ATO opens applications for SG exemption
High-income-earning SMSF trustees with multiple employers will be able to apply from mid-October to gain exemptions from super guarantee contributions, according to the ATO.
An update posted on the ATO website on Friday revealed that following the recent passage of the Treasury Laws Amendment (2018 Superannuation Measures No. 1) Bill 2019 through Parliament, individuals would be able to apply for contribution exemptions from 16 October.
“Individuals with more than one employer, who expect their employers’ compulsory super contributions will exceed their annual concessional contributions cap for a financial year, will be able to apply for an exemption certificate to release some of their employers from their SG obligations,” the ATO said.

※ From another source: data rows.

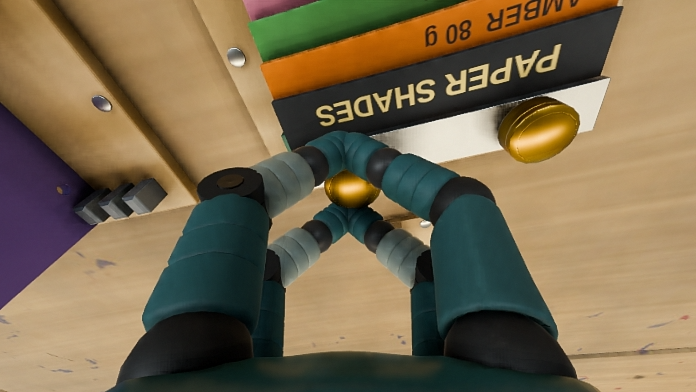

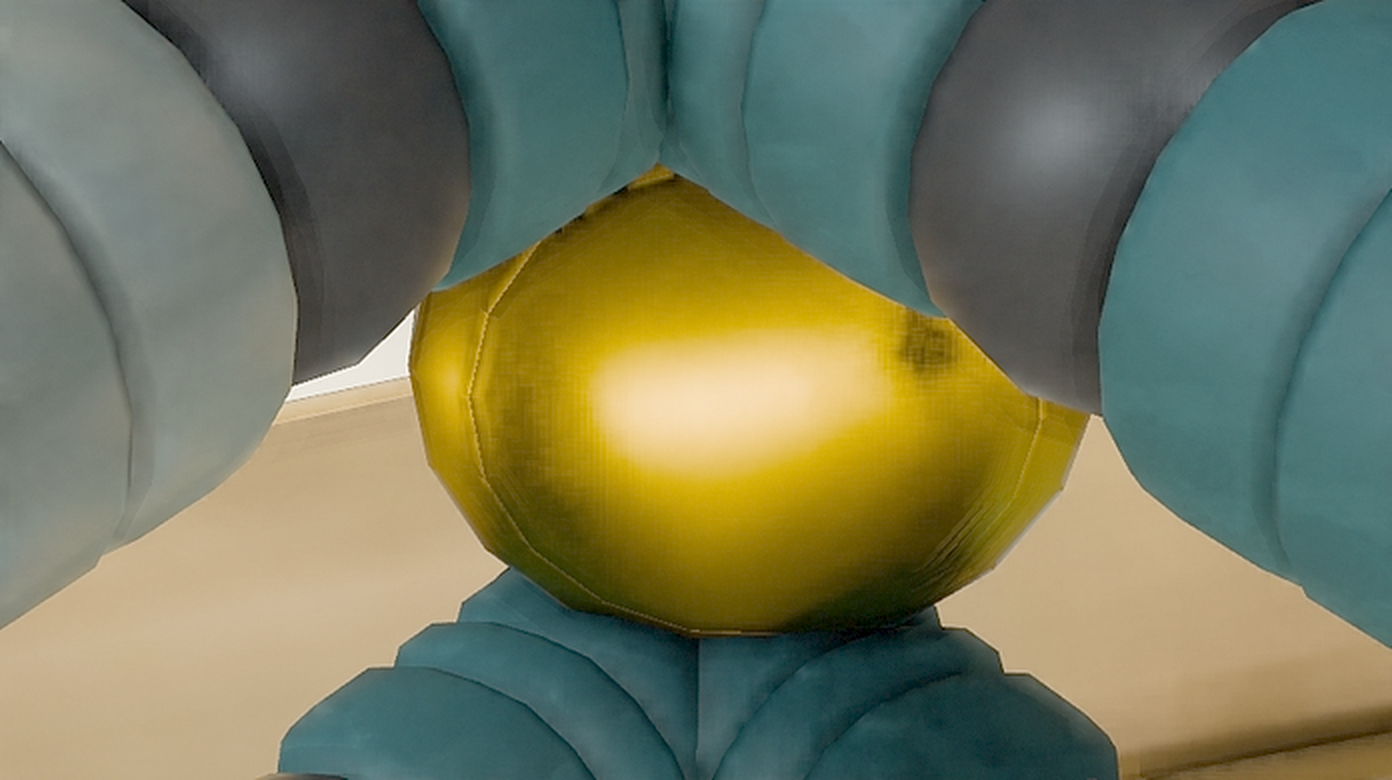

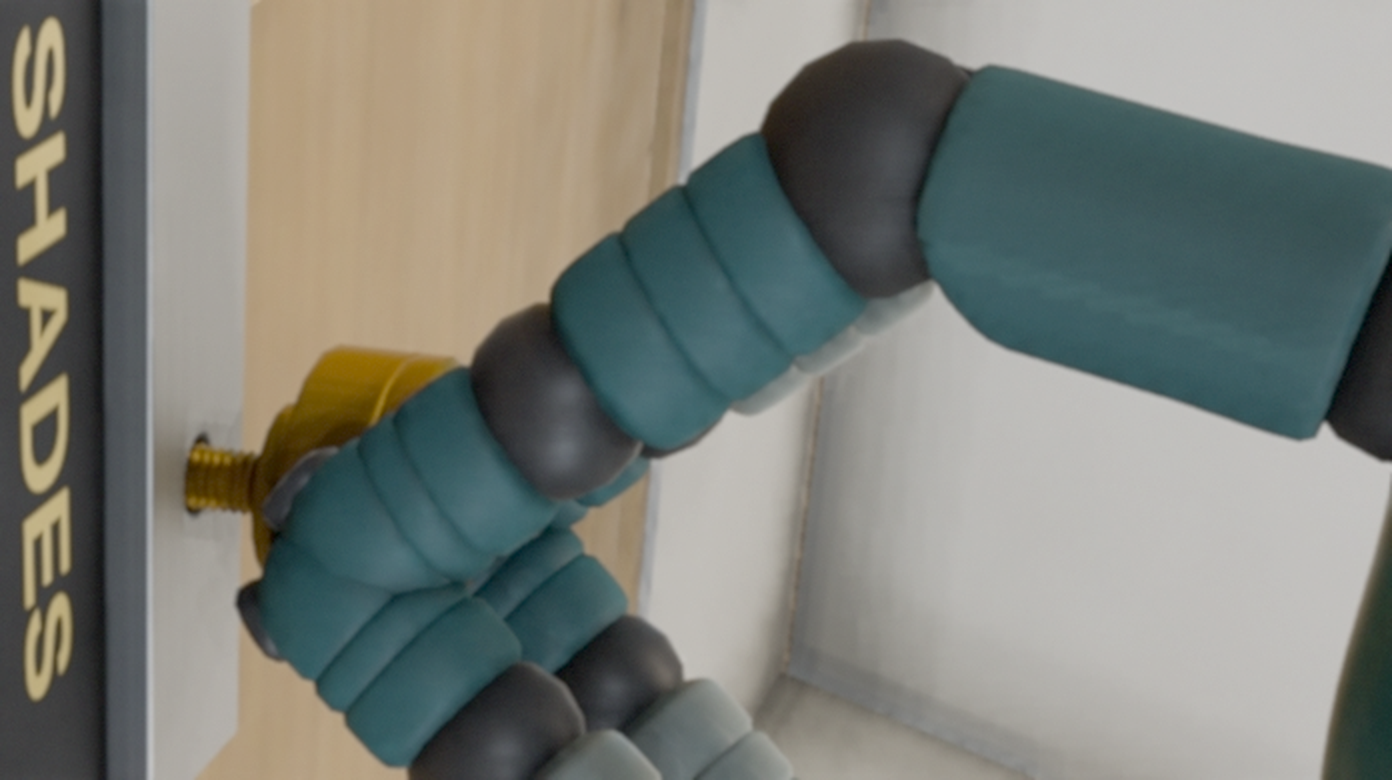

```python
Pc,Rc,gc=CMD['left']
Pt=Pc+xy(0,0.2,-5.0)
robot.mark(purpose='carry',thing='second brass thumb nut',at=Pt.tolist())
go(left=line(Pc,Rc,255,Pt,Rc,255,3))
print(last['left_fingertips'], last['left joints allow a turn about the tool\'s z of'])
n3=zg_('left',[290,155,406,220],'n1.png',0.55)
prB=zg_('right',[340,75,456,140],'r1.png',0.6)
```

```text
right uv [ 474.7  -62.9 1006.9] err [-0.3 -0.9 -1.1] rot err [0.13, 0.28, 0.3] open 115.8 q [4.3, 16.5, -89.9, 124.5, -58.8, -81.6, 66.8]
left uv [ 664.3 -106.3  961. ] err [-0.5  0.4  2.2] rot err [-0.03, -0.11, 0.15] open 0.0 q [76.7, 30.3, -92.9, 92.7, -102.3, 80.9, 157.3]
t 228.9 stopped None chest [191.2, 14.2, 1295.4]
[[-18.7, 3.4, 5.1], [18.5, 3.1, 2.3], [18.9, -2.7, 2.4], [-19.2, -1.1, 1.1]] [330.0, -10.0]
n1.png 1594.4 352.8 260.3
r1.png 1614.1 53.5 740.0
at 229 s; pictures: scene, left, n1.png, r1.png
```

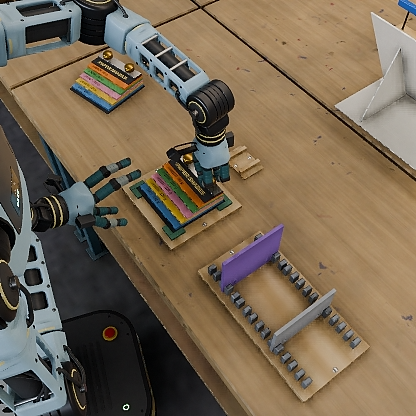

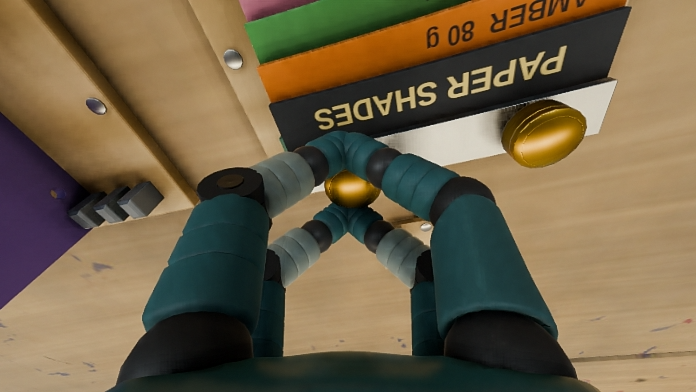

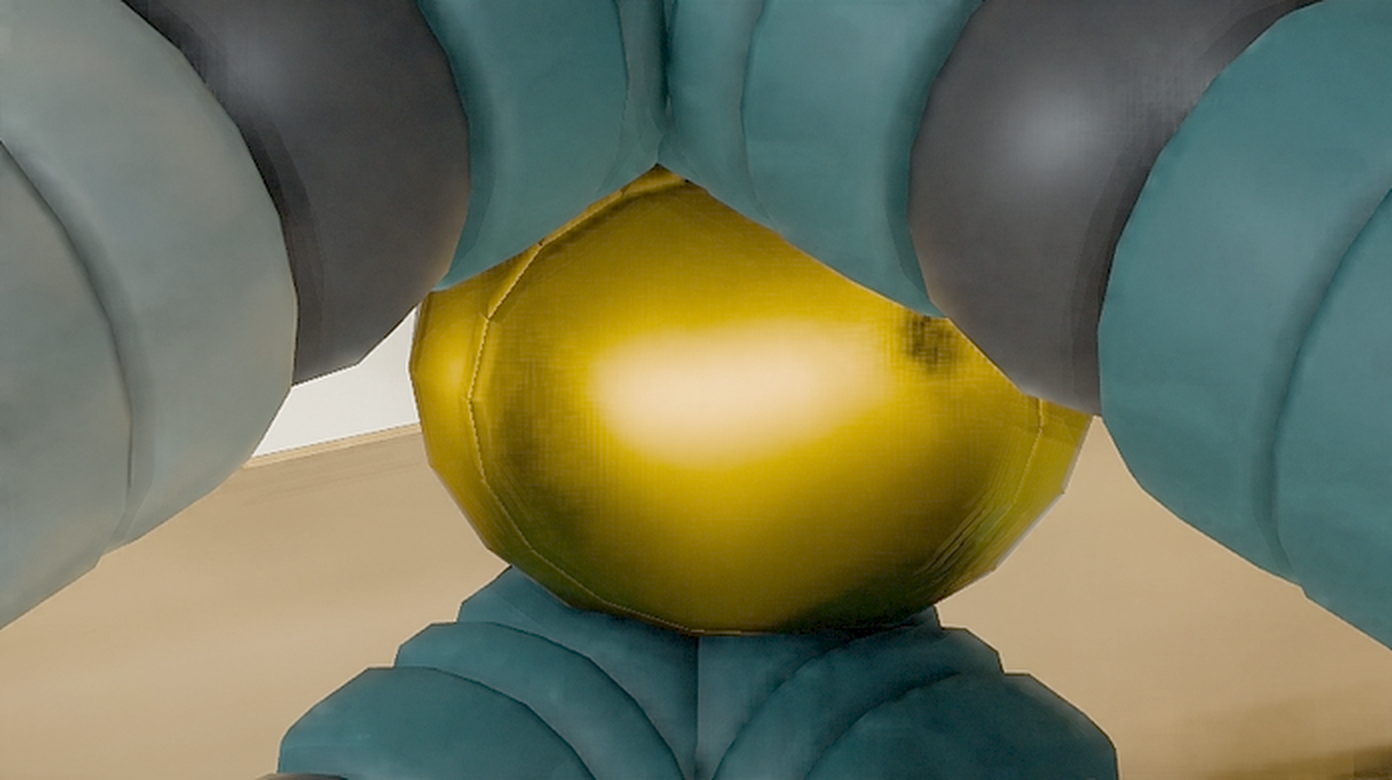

“Individuals will still need to receive SG payments from at least one employer.”
To apply for the exemption, trustees would need to submit the relevant form 60 days before the start of the next quarter. However, given the laws had only been passed recently, the deadline would be extended for the January quarter, the ATO said.
“The Commissioner of Taxation has extended the lodgement period for the quarter commencing 1 January 2020 only, and will accept applications lodged on or before 18 November 2019,” the office stated.
“The application form provides the commissioner with the information required to make an assessment, including which employers the exemption certificate will apply to [and] the quarters in the financial year for which the exemption is sought.”
The new rules will give high-income earners, such as doctors, the flexibility to ensure they do not breach the concessional cap through having multiple employers. However, SMSF members affected will need to consider alternative arrangements to ensure they are not shortchanged in their contributions, according to Heffron SMSF Solutions managing director Meg Heffron.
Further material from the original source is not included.